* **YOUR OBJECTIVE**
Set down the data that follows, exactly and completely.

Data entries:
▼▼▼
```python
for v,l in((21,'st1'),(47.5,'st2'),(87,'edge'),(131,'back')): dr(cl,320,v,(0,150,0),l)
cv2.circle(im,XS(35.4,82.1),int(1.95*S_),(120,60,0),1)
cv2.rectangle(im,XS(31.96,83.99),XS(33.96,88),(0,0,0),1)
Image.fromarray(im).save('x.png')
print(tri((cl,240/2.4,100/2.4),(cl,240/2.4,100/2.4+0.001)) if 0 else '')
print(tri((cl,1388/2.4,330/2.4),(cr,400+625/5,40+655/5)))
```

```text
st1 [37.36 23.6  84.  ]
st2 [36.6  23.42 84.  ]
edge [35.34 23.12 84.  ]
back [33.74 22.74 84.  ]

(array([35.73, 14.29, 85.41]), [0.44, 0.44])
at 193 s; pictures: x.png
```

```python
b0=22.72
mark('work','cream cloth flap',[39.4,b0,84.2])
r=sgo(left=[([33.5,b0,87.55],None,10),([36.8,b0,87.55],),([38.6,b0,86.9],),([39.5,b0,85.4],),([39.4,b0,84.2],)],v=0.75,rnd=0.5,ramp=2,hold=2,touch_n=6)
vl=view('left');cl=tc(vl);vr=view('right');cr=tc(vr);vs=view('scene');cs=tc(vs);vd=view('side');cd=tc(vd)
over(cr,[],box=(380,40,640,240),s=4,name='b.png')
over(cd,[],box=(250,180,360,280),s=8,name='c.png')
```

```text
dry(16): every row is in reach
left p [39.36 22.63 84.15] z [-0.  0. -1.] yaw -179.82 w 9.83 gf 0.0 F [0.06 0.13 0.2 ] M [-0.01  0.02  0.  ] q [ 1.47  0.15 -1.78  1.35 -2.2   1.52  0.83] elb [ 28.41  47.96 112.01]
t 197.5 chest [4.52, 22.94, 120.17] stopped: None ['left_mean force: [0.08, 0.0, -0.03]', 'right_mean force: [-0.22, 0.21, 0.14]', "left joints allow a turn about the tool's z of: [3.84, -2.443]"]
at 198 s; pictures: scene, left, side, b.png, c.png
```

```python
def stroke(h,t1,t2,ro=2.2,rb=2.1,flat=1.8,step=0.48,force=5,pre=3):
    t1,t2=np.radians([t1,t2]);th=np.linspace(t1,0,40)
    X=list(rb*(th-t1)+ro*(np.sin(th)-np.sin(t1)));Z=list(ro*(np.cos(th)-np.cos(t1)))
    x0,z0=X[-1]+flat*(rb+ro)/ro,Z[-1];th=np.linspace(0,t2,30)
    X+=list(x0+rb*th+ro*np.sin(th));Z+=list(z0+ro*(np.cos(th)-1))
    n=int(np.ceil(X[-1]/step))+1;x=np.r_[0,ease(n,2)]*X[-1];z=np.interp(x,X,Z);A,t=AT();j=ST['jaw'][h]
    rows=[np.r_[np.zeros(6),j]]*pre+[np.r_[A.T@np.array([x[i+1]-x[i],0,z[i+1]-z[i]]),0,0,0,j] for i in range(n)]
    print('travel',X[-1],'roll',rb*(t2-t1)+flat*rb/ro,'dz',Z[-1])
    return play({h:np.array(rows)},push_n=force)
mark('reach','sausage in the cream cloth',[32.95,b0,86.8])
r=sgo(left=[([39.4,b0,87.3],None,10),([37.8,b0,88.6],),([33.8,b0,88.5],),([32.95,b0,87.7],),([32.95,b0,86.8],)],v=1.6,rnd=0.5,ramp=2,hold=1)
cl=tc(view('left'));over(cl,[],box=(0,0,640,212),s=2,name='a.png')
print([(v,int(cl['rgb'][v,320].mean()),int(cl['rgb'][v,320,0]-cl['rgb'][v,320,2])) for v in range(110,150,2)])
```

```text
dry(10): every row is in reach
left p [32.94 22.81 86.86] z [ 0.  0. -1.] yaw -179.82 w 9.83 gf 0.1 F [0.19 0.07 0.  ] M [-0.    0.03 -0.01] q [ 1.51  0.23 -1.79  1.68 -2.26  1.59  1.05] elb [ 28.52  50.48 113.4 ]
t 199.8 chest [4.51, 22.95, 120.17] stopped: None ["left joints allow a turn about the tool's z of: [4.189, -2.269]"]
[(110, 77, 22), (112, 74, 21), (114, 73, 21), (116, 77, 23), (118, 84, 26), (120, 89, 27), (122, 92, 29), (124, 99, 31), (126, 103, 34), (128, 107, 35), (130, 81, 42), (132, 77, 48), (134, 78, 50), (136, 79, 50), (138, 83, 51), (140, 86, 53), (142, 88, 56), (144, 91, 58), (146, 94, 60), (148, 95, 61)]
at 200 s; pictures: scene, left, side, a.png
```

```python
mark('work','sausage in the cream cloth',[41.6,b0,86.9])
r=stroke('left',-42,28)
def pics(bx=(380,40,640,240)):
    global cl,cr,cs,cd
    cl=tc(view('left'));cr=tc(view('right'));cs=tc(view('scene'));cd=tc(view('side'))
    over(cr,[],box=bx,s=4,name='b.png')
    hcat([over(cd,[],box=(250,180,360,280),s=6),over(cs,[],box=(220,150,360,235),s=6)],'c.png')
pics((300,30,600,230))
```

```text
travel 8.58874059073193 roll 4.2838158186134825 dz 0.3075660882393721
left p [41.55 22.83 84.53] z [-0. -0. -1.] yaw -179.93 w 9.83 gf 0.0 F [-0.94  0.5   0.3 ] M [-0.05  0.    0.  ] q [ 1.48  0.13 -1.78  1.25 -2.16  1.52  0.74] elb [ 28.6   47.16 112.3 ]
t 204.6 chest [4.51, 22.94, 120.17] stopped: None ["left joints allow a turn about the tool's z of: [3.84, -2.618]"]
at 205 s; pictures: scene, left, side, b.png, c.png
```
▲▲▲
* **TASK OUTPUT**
```python
for v,l in((21,'st1'),(47.5,'st2'),(87,'edge'),(131,'back')): dr(cl,320,v,(0,150,0),l)
cv2.circle(im,XS(35.4,82.1),int(1.95*S_),(120,60,0),1)
cv2.rectangle(im,XS(31.96,83.99),XS(33.96,88),(0,0,0),1)
Image.fromarray(im).save('x.png')
print(tri((cl,240/2.4,100/2.4),(cl,240/2.4,100/2.4+0.001)) if 0 else '')
print(tri((cl,1388/2.4,330/2.4),(cr,400+625/5,40+655/5)))
```

```text
st1 [37.36 23.6  84.  ]
st2 [36.6  23.42 84.  ]
edge [35.34 23.12 84.  ]
back [33.74 22.74 84.  ]

(array([35.73, 14.29, 85.41]), [0.44, 0.44])
at 193 s; pictures: x.png
```

```python
b0=22.72
mark('work','cream cloth flap',[39.4,b0,84.2])
r=sgo(left=[([33.5,b0,87.55],None,10),([36.8,b0,87.55],),([38.6,b0,86.9],),([39.5,b0,85.4],),([39.4,b0,84.2],)],v=0.75,rnd=0.5,ramp=2,hold=2,touch_n=6)
vl=view('left');cl=tc(vl);vr=view('right');cr=tc(vr);vs=view('scene');cs=tc(vs);vd=view('side');cd=tc(vd)
over(cr,[],box=(380,40,640,240),s=4,name='b.png')
over(cd,[],box=(250,180,360,280),s=8,name='c.png')
```

```text
dry(16): every row is in reach
left p [39.36 22.63 84.15] z [-0.  0. -1.] yaw -179.82 w 9.83 gf 0.0 F [0.06 0.13 0.2 ] M [-0.01  0.02  0.  ] q [ 1.47  0.15 -1.78  1.35 -2.2   1.52  0.83] elb [ 28.41  47.96 112.01]
t 197.5 chest [4.52, 22.94, 120.17] stopped: None ['left_mean force: [0.08, 0.0, -0.03]', 'right_mean force: [-0.22, 0.21, 0.14]', "left joints allow a turn about the tool's z of: [3.84, -2.443]"]
at 198 s; pictures: scene, left, side, b.png, c.png
```

```python
def stroke(h,t1,t2,ro=2.2,rb=2.1,flat=1.8,step=0.48,force=5,pre=3):
    t1,t2=np.radians([t1,t2]);th=np.linspace(t1,0,40)
    X=list(rb*(th-t1)+ro*(np.sin(th)-np.sin(t1)));Z=list(ro*(np.cos(th)-np.cos(t1)))
    x0,z0=X[-1]+flat*(rb+ro)/ro,Z[-1];th=np.linspace(0,t2,30)
    X+=list(x0+rb*th+ro*np.sin(th));Z+=list(z0+ro*(np.cos(th)-1))
    n=int(np.ceil(X[-1]/step))+1;x=np.r_[0,ease(n,2)]*X[-1];z=np.interp(x,X,Z);A,t=AT();j=ST['jaw'][h]
    rows=[np.r_[np.zeros(6),j]]*pre+[np.r_[A.T@np.array([x[i+1]-x[i],0,z[i+1]-z[i]]),0,0,0,j] for i in range(n)]
    print('travel',X[-1],'roll',rb*(t2-t1)+flat*rb/ro,'dz',Z[-1])
    return play({h:np.array(rows)},push_n=force)
mark('reach','sausage in the cream cloth',[32.95,b0,86.8])
r=sgo(left=[([39.4,b0,87.3],None,10),([37.8,b0,88.6],),([33.8,b0,88.5],),([32.95,b0,87.7],),([32.95,b0,86.8],)],v=1.6,rnd=0.5,ramp=2,hold=1)
cl=tc(view('left'));over(cl,[],box=(0,0,640,212),s=2,name='a.png')
print([(v,int(cl['rgb'][v,320].mean()),int(cl['rgb'][v,320,0]-cl['rgb'][v,320,2])) for v in range(110,150,2)])
```

```text
dry(10): every row is in reach
left p [32.94 22.81 86.86] z [ 0.  0. -1.] yaw -179.82 w 9.83 gf 0.1 F [0.19 0.07 0.  ] M [-0.    0.03 -0.01] q [ 1.51  0.23 -1.79  1.68 -2.26  1.59  1.05] elb [ 28.52  50.48 113.4 ]
t 199.8 chest [4.51, 22.95, 120.17] stopped: None ["left joints allow a turn about the tool's z of: [4.189, -2.269]"]
[(110, 77, 22), (112, 74, 21), (114, 73, 21), (116, 77, 23), (118, 84, 26), (120, 89, 27), (122, 92, 29), (124, 99, 31), (126, 103, 34), (128, 107, 35), (130, 81, 42), (132, 77, 48), (134, 78, 50), (136, 79, 50), (138, 83, 51), (140, 86, 53), (142, 88, 56), (144, 91, 58), (146, 94, 60), (148, 95, 61)]
at 200 s; pictures: scene, left, side, a.png
```

```python
mark('work','sausage in the cream cloth',[41.6,b0,86.9])
r=stroke('left',-42,28)
def pics(bx=(380,40,640,240)):
    global cl,cr,cs,cd
    cl=tc(view('left'));cr=tc(view('right'));cs=tc(view('scene'));cd=tc(view('side'))
    over(cr,[],box=bx,s=4,name='b.png')
    hcat([over(cd,[],box=(250,180,360,280),s=6),over(cs,[],box=(220,150,360,235),s=6)],'c.png')
pics((300,30,600,230))
```

```text
travel 8.58874059073193 roll 4.2838158186134825 dz 0.3075660882393721
left p [41.55 22.83 84.53] z [-0. -0. -1.] yaw -179.93 w 9.83 gf 0.0 F [-0.94  0.5   0.3 ] M [-0.05  0.    0.  ] q [ 1.48  0.13 -1.78  1.25 -2.16  1.52  0.74] elb [ 28.6   47.16 112.3 ]
t 204.6 chest [4.51, 22.94, 120.17] stopped: None ["left joints allow a turn about the tool's z of: [3.84, -2.618]"]
at 205 s; pictures: scene, left, side, b.png, c.png
```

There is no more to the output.